La reducción de la jornada laboral en México está en marcha y, si se lleva a cabo la reforma promovida por el Gobierno federal, millones de trabajadores verán su carga laboral disminuida de 48 a 40 horas semanales de manera progresiva.
El propósito de esta iniciativa es optimizar el equilibrio entre la vida laboral y personal, además de alinear las condiciones de trabajo en el país con las de otras naciones que ya cuentan con jornadas laborales más cortas.

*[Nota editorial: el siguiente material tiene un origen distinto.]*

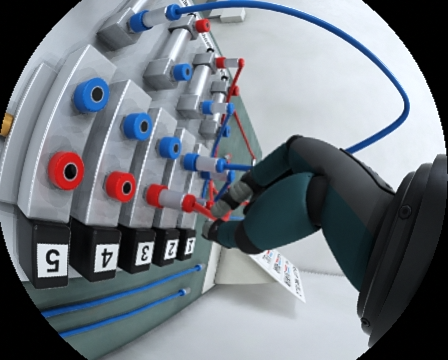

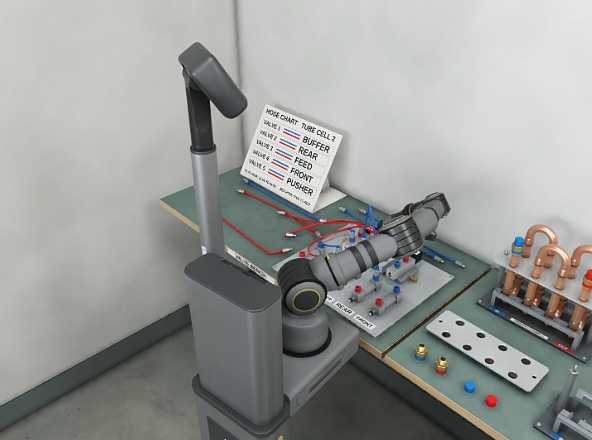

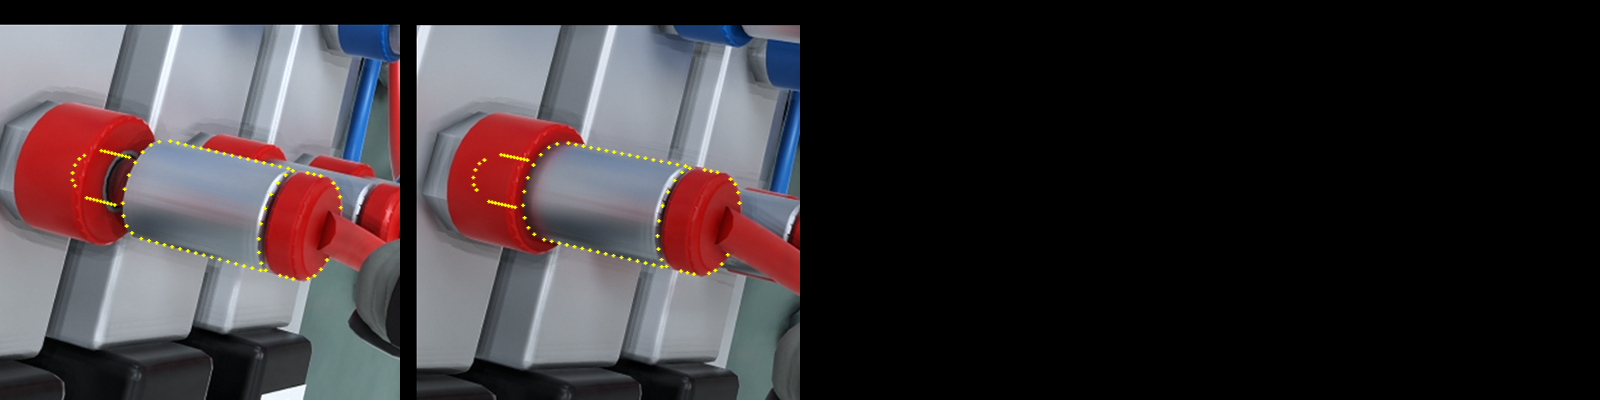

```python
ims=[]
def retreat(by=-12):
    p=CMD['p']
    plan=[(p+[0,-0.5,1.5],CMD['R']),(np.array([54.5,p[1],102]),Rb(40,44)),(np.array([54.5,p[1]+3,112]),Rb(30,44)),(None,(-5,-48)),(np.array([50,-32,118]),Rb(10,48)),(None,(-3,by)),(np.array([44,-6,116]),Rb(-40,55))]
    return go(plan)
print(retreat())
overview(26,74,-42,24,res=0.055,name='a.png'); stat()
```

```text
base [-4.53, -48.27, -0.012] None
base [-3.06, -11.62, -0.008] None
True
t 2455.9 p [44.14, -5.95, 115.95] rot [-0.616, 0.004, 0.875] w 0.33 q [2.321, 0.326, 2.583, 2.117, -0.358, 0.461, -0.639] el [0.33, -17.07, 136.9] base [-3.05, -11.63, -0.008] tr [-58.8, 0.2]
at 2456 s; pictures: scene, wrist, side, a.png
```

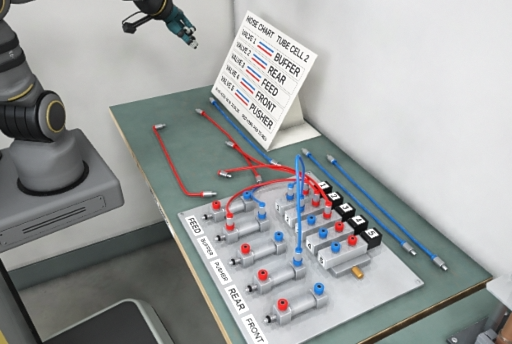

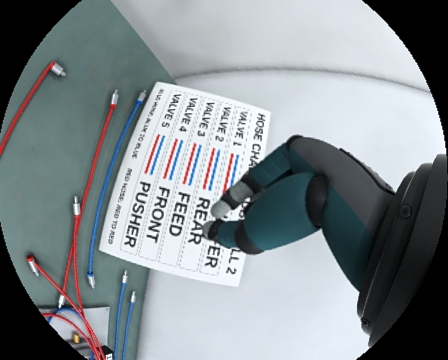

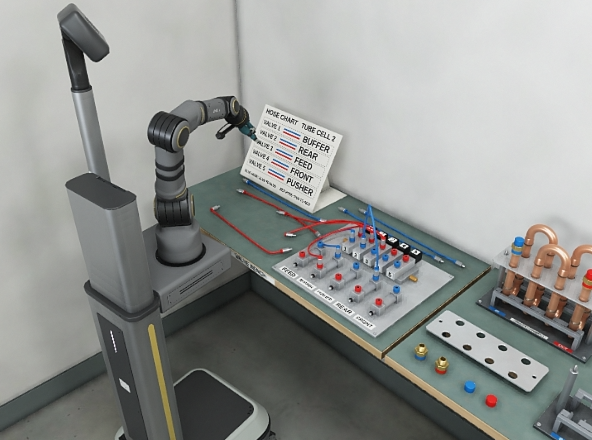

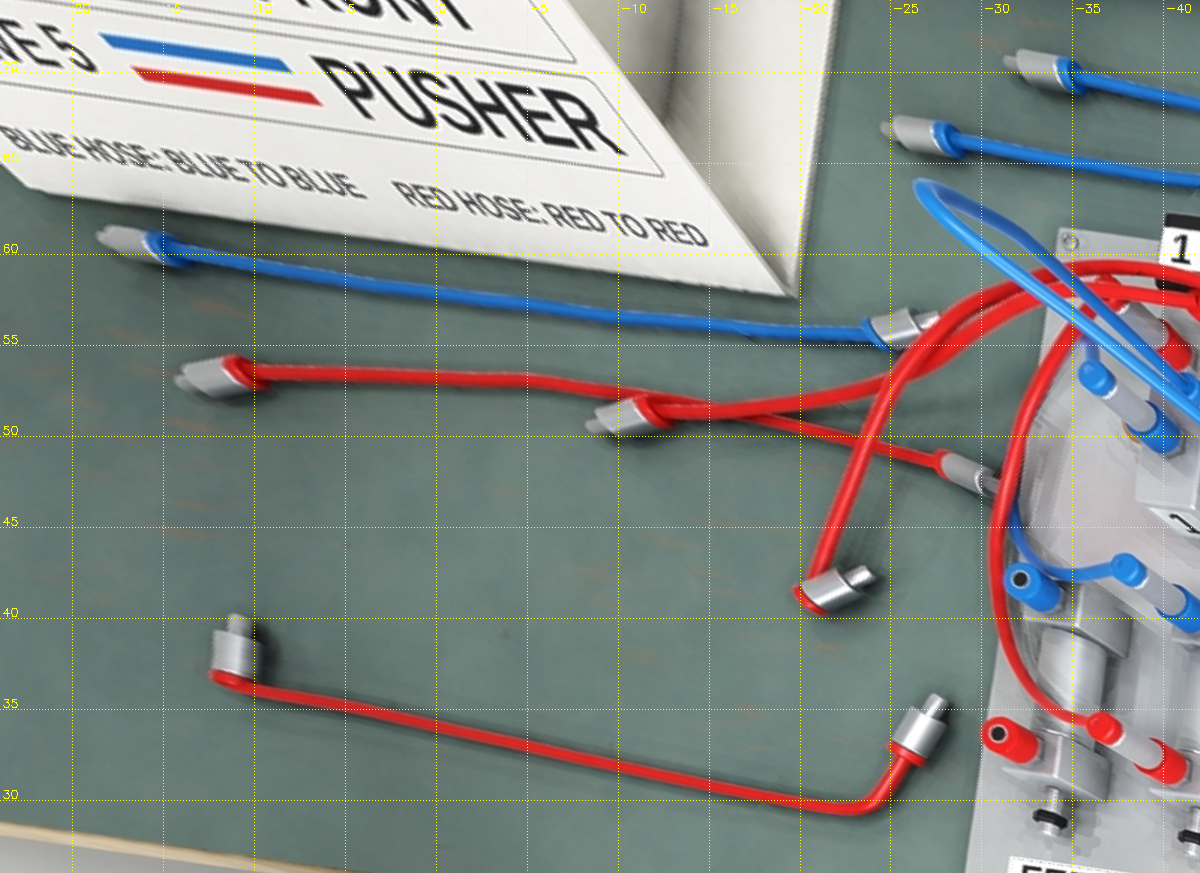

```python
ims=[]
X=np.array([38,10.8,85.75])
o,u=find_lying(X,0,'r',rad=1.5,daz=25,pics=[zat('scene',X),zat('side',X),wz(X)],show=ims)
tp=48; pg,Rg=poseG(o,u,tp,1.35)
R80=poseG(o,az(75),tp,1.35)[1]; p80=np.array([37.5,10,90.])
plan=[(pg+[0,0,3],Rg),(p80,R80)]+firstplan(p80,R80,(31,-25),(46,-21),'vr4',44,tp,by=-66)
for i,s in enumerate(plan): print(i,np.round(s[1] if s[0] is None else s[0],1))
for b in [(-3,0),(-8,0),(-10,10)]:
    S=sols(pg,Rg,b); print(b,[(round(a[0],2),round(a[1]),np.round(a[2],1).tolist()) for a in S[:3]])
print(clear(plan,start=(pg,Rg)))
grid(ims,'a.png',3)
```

Según el plan presentado por las autoridades, la puesta en marcha se llevará a cabo de forma gradual a partir de 2027, con una finalización prevista para 2030, lo que permitirá a las empresas y centros de trabajo ajustar sus operaciones sin comprometer la productividad.
En la actualidad, la Ley Federal del Trabajo establece una jornada máxima de 48 horas semanales, comúnmente distribuidas en seis días de trabajo seguidos de uno de descanso. Con la reforma, los trabajadores tendrían derecho a un máximo de 40 horas semanales, lo que en muchos casos implicaría contar con dos días de descanso.
Previo a la entrada en vigor de la modificación, el Gobierno llevará a cabo mesas de diálogo con representantes del sector empresarial, sindicatos y expertos para determinar cómo se implementará la reducción de la jornada y los plazos aplicables a cada tipo de empresa.
A pesar de que la propuesta ha obtenido apoyo de varios sectores laborales, también ha suscitado preocupación entre algunos empresarios, quienes consideran fundamental establecer una transición gradual para evitar repercusiones económicas, sobre todo en pequeñas y medianas empresas.
Si se aprueba en los términos presentados, la disminución de la jornada laboral representará uno de los cambios más significativos en la legislación laboral mexicana en los últimos años y beneficiará a millones de trabajadores en todo el territorio nacional.